Nel Laboratorio di Biologia Molecolare e Bioingengeria delle Cellule Staminali, presso l'Istituto di Cardiologia dell'Ospedale S. Orsola - Malpighi, è stato infatti per la prima volta rigenerato il cuore di un topo colpito da infarto. E rigenerato grazie al trapianto di cellule staminali umane. Un risultato estremamente importante che apre le porte alla sperimentazione, prima su animali di grossa taglia e in seguito, eventualmente, sull'uomo.

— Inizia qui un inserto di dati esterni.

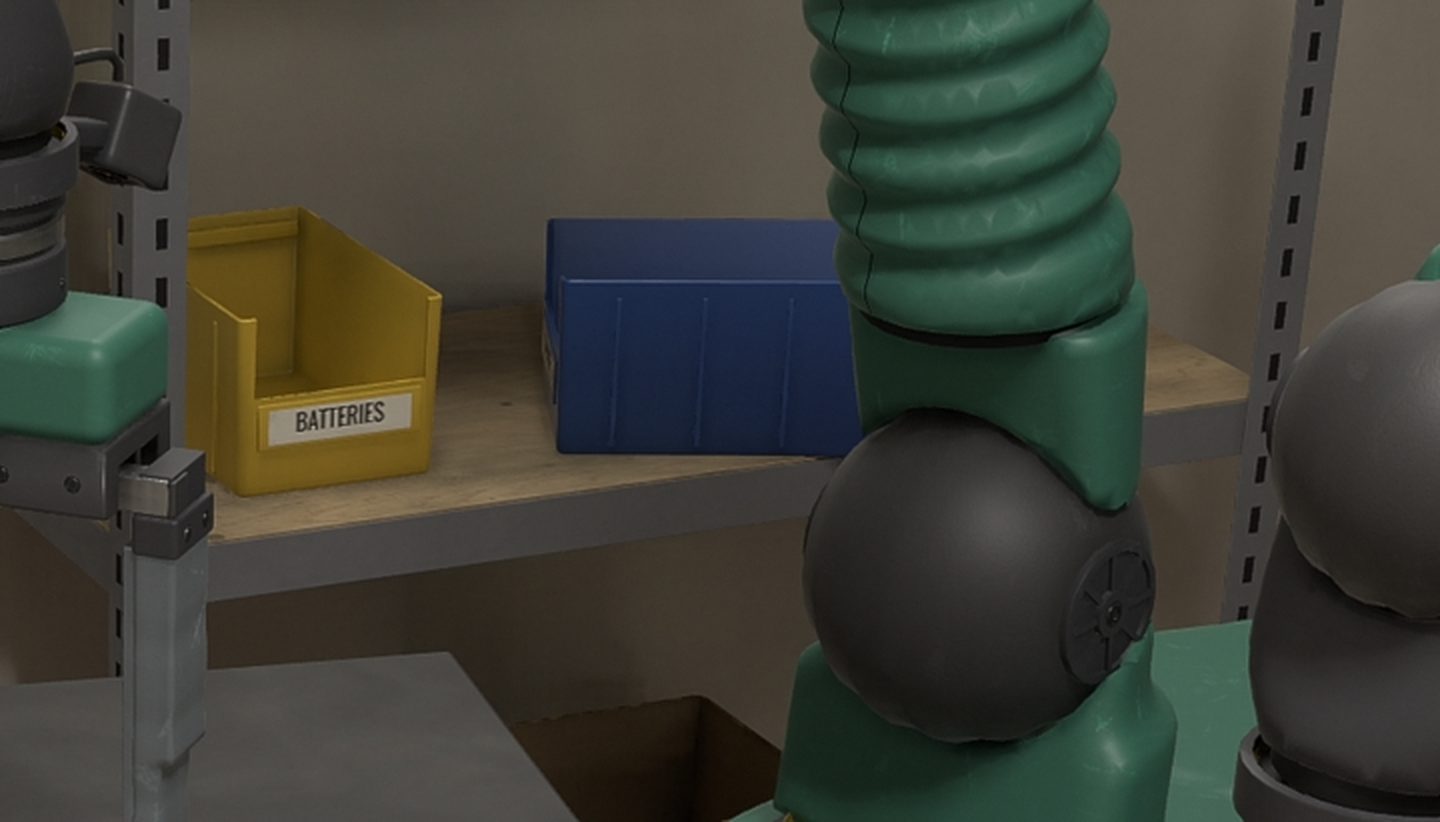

"Il trapianto tra specie diverse, lo xenotrapianto, è in assoluto il più rischioso, eppure abbiamo trapiantato cellule staminali umane in un topo e i risultati sono stati ottimi. Non c'è stato rigetto e non è stata necessaria l'immunosoppressione. Dopo il trattamento sul roditore abbiamo osservato che si è rigenerato più del 95% del tessuto cardiaco danneggiato in seguito all'infarto". Le parole sono del professor Carlo Ventura, ordinario di Biologia Molecolare presso l'Università di Bologna e direttore del Laboratorio di Biologia Molecolare e Bioingegneria delle Cellule Staminali presso l'Istituto di Cardiologia del Policlinico S. Orsola - Malpighi.

Il tentativo di curare queste patologie cardiache attraverso l'utilizzo delle cellule staminali era già avviato da qualche tempo. "Già tre o quattro anni fa sono iniziate le prime sperimentazioni sull'uomo in questa direzione", dice il prof. Ventura. "Si trattava di iniettare nelle zone interessate sostanzialmente cellule staminali prelevate dallo stesso paziente. Una volta scemato il clamore iniziale, però, e una volta avviate sperimentazioni sistematiche e dettagliate, ci si è accorti di come i risultati di questo primo tentativo fossero tutto sommato modesti. C'è stata una fretta forse eccessiva nel passaggio alla sperimentazione sull'uomo". La nuova tecnica, messa a punto dal team del prof. Ventura, si fonda su due importanti innovazioni che approfondoscono e correggono i primi approcci alla terapia cellulare in campo cardiaco.

La prima di queste innovazioni riguarda il tipo di cellule utilizzate. Nonostante si possano ottenere buoni risultati con il trapianto omologo (cioè di cellule prelevate dallo stesso paziente), è possibile assicurare una riuscita molto maggiore del trattamento utilizzando il trapianto eterologo.  E' stata in particolare sottolineata l'efficacia dell'utilizzo di cellule embrionali prelevate dalla placenta e dalla membrana amniotica. "Queste cellule", chiarisce il professor Gian Paolo Bagnara del Dipartimento di Istologia, Embriologia e Biologia Applicata, "possono essere considerate, per la loro efficacia, come l'alter ego delle famose cellule staminali embrionali e sono le più indicate per la terapia in vivo".

La seconda e fondamentale innovazione, invece, è l'utilizzo di una particolare molecola, chiamata HBR, per il trattamento delle cellule staminali che dovranno in seguito essere trapiantate nel cuore infartuato. "L'utilizzo di questa molecola", spiega il prof. Ventura, "da un lato consente lo sviluppo della differenziazione cellulare, favorendo la nascita sia di cellule miocardiche che di cellule vascolari e dall'altro aumenta la sintesi di importanti fattori tropici che favoriscono la ricorstruzione dei vasi vascolari, l'arresto della morte cellulare e la demolizione del tessuto danneggiato dall'infarto".

Raggiunto questo primo importante e solido traguardo, la sperimentazione non può che andare avanti. E, sostenuti dai risultati incoraggianti, tra due anni, o forse anche meno, sapremo quali sono le possibili applicazioni della terapia sul'uomo.

La ricerca condotta dal prof. Ventura è stata realizzata anche grazie al supporto del CNR e in stretta sinergia con l'Istituto Nazionale di Biostrutture e Biosistemi (INBB), un consorzio interuniversitario di 26 atenei, cui aderisce anche l'Università di Bologna.